Звучит, не жалуя, не милуя,
Мотив знакомый издавна:
«Твоих лучей неясной силою
Вся жизнь моя озарена».
 
 
Озарена, как утром розовым,
Или как ночь озарена,
Когда плывет над тихим озером
Во всем величии луна.
 
 
Так освещает скудость сада
Цветущей яблоней весна
Иль золотистый свет лампады
Икону древнего письма.
 
 
Так голубой туман долины
Пронизан солнечным лучом.
Так белоснежный снег вершины
Лучом заката освещен.
 
 
И благодарно и влюбленно,
Той озаренностью дыша,
Как снег, вода и лик иконный,
Ответно светится душа.
 

5

   Если бы воспринять слова грузина-хирурга всерьез, то вот уж поистине – гром среди ясного неба.

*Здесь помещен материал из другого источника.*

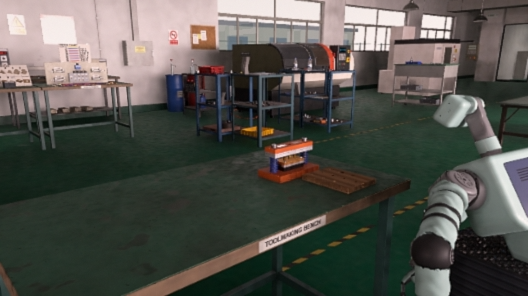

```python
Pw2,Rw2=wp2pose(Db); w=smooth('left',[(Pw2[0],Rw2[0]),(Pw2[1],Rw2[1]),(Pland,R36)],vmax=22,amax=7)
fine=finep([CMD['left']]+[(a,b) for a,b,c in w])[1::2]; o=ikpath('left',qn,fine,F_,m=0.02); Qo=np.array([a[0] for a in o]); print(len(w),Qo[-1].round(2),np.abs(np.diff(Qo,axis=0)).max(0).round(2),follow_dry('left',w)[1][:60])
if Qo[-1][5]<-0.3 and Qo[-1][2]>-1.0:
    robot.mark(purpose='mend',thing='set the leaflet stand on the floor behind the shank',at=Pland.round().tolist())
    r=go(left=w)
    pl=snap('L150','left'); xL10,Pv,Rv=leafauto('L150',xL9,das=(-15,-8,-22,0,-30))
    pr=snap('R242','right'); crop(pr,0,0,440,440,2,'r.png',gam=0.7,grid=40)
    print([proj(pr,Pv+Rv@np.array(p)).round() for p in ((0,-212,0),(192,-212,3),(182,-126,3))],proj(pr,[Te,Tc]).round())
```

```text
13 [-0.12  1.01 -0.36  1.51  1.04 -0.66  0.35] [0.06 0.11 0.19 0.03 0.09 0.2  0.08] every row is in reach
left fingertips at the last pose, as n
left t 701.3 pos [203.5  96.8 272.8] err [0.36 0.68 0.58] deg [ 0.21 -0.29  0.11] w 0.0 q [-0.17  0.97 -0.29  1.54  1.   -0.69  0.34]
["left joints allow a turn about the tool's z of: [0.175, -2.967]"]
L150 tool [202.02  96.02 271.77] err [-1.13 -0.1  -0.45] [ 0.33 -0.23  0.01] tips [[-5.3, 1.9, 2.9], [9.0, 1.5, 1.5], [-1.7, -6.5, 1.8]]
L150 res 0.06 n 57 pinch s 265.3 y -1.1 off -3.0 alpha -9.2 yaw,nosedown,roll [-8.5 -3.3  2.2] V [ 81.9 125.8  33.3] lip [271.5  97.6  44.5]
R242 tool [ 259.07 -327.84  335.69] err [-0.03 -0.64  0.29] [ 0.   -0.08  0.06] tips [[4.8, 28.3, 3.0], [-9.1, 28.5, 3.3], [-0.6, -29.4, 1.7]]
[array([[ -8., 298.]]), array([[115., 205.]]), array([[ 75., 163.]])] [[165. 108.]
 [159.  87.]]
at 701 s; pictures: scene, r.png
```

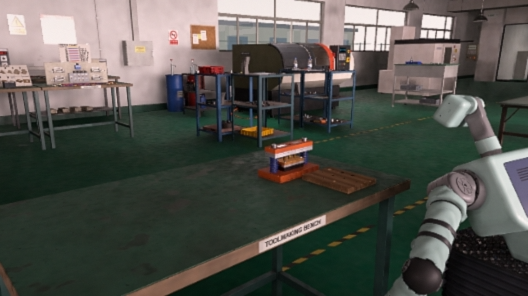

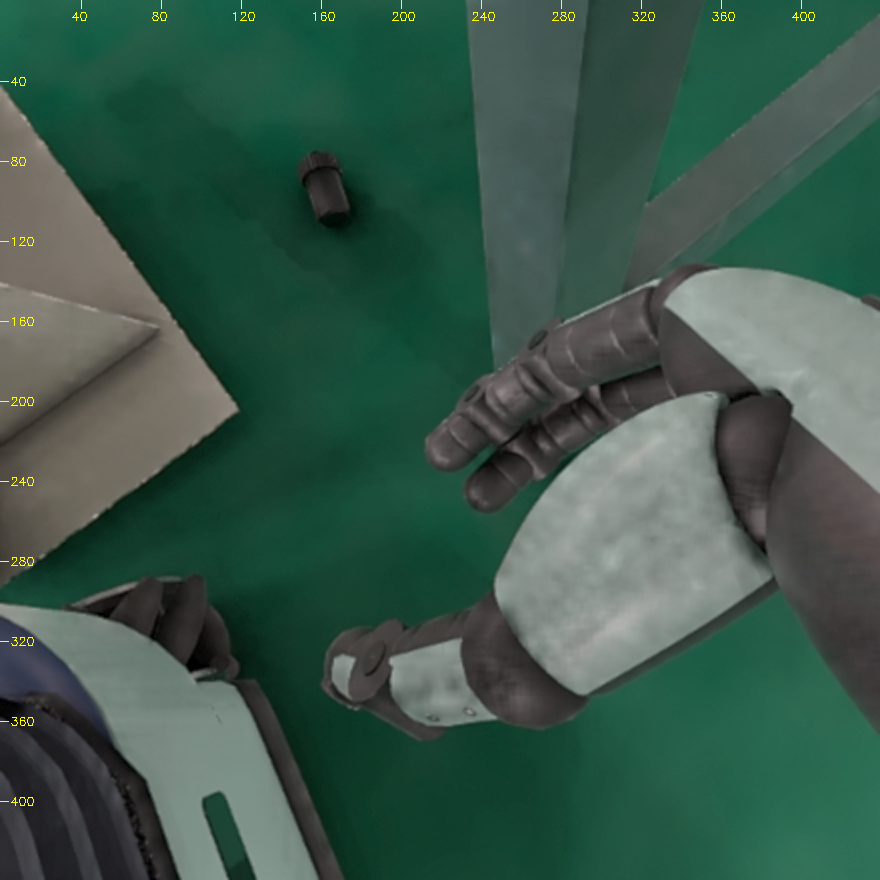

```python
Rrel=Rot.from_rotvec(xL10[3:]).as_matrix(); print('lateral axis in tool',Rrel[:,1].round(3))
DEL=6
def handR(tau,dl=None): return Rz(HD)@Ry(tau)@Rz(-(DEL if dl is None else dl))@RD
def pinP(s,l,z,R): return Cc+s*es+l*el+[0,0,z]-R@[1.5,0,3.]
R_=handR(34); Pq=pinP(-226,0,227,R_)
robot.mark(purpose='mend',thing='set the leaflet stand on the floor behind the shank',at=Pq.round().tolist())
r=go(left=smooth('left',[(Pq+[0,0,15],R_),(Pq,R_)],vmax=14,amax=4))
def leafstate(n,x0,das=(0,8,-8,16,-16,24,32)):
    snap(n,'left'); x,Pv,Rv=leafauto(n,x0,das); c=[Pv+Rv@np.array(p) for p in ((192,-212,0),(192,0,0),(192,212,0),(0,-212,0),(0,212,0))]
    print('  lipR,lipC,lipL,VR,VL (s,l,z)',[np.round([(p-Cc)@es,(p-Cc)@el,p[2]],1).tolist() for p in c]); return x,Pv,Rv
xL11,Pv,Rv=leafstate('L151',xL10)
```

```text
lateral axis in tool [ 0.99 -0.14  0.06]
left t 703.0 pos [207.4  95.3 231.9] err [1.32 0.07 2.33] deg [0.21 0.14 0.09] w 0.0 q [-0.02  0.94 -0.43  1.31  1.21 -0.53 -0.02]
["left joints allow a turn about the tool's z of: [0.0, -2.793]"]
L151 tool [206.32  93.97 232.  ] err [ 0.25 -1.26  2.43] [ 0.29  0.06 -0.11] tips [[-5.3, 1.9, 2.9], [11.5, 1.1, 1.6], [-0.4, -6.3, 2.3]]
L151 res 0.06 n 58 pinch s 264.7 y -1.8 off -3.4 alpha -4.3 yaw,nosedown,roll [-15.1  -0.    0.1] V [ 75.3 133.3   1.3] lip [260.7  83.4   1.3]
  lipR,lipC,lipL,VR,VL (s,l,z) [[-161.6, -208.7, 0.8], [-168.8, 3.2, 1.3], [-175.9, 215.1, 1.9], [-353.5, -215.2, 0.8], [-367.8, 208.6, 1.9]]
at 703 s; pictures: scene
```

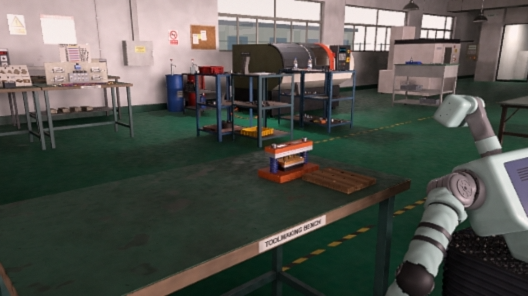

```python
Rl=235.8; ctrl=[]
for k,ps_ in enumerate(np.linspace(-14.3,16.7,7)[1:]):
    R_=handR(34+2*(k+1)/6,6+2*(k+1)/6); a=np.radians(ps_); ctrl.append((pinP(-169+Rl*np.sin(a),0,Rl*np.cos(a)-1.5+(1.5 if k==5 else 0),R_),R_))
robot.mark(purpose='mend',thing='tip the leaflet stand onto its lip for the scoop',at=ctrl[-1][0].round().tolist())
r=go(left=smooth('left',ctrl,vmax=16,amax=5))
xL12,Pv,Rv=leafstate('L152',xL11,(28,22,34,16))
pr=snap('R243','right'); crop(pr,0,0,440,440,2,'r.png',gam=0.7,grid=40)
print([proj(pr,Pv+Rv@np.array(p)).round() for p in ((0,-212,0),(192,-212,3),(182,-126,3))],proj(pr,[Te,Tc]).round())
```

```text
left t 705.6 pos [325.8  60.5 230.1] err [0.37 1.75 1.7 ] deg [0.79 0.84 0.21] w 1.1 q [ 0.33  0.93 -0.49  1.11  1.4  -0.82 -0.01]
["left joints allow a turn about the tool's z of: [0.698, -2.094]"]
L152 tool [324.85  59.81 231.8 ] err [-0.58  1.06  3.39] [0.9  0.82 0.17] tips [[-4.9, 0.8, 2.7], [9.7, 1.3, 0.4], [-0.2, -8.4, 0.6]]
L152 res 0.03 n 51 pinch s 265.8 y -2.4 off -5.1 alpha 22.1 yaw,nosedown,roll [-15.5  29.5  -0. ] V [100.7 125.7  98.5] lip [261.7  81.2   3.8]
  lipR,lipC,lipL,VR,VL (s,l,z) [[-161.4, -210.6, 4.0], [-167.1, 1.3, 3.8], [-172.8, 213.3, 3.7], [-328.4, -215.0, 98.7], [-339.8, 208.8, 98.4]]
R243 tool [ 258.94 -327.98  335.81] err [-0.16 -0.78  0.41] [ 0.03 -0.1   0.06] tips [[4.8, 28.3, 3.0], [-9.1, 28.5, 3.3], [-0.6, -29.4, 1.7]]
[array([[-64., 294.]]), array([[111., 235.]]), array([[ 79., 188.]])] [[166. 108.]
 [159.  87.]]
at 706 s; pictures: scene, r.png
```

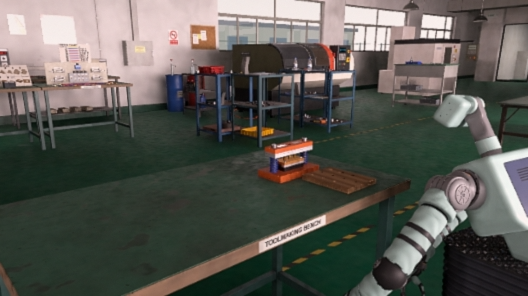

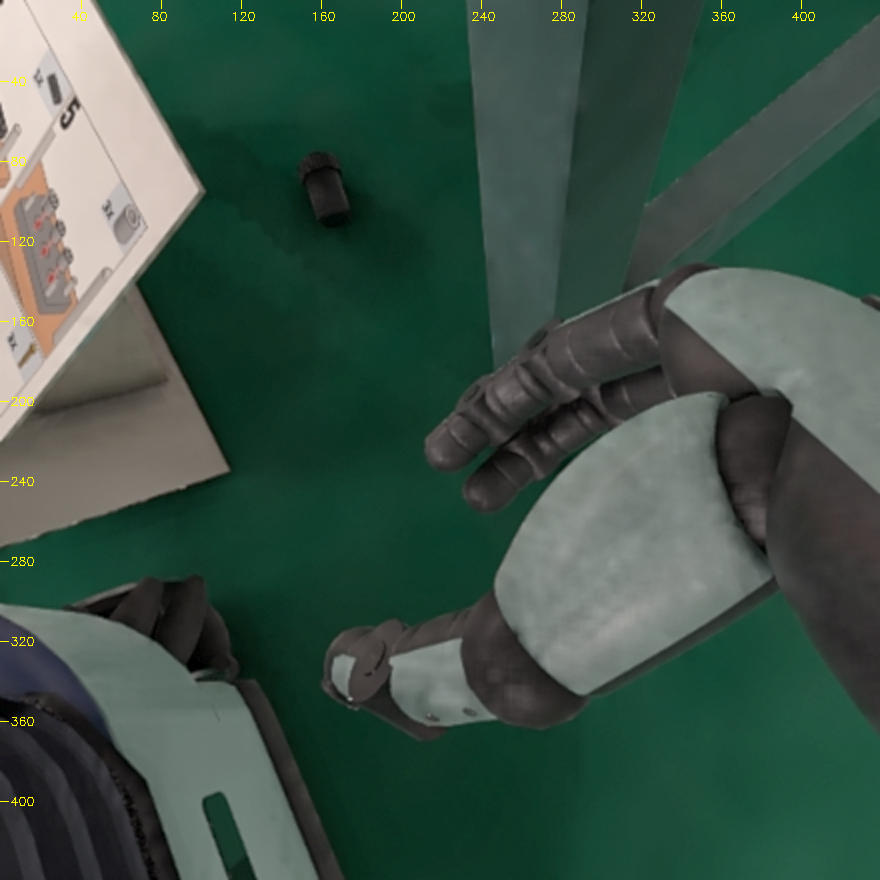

Нарочно бы не придумать столь же радужной, идиллической обстановки для объявления мне столь внезапной и страшной новости. На подобном контрасте построена целая повесть Пушкина «Выстрел». Что толку убить тебя, когда ты не боишься смерти, равнодушен и, быть может, даже устал от жизни. Нет, я убью тебя, когда ты счастлив, когда ты хочешь жить. Среди обильного пира жизни настигнет тебя стрела моя.
   Однако я отнюдь не бросился на аэродром, или хотя бы в какую-нибудь батумскую поликлинику, или хотя бы к врачу в санатории, а поехали мы в Верхнюю Аджарию на поиски «Изабеллы». Потом еще целых две недели купались, потом я полетел в Тбилиси на декаду русской поэзии и только к 10 октября возвратился в Москву. А возвратившись, вскоре уехал опять, на этот раз в благословенное Карачарово на Волге под добрую опеку Бориса Петровича Розанова (об этом позже).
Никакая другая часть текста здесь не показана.